Mingardi acrescenta que classificar traficantes como terroristas teria pouco potencial de desmobilizá-los da atividade – “eles sabem que a chance de serem pegos é pequena” – e abriria outra questão: “o pessoal do mercado financeiro e lavadores de dinheiro envolvidos no tráfico também seria tratados como terroristas, ou seriam só aqueles mais pobres e que usam armas?”
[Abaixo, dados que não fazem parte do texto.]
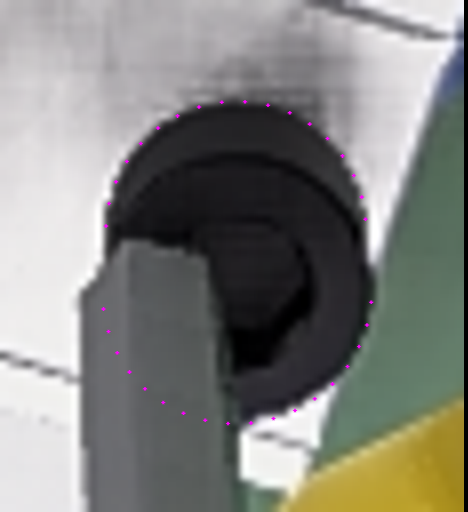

Sobre a CPI do Crime Organizado, Sapori considera que ela traz risco de acirramento da polarização política no tema da segurança. No entanto, diz que o comando da comissão, presidida por Fabiano Contarato (PT-ES) e relatada por Alessandro Vieira (MDB-SE), ambos ex-delegados da Polícia Civil, não está radicalizado e, a depender da condução dos trabalhos, pode acabar contribuindo para a construção de um consenso mínimo entre oposição e governo
Mingardi também considerou boas as escolhas para a mesa da CPI. O Espírito Santo, estado de Contarato, “tem um histórico razoável na questão do combate ao crime”, e o fato de o relator ser do MDB favorece uma “contraparte” no trabalho da comissão.
E de quem é a responsabilidade sobre o atual estado das coisas? Para Sapori, todos os governos federais desde a democratização têm parte nisso. Os governos petistas, avalia, tiveram dificuldade em pensar em planos de segurança pública pois tendiam a tratar a repressão ao crime como um problema de “viés ideológico da direita” e se pautar pelo “discurso de desencarceramento”.
Por outro lado, ele considera que o governo Jair Bolsonaro foi “um fiasco” na segurança pública, pautado apenas pela lógica de distribuição de mais armas à população, e, “ao contrário do que se imaginava”, não foi capaz de implementar uma política firme e consistente de enfrentamento ao crime.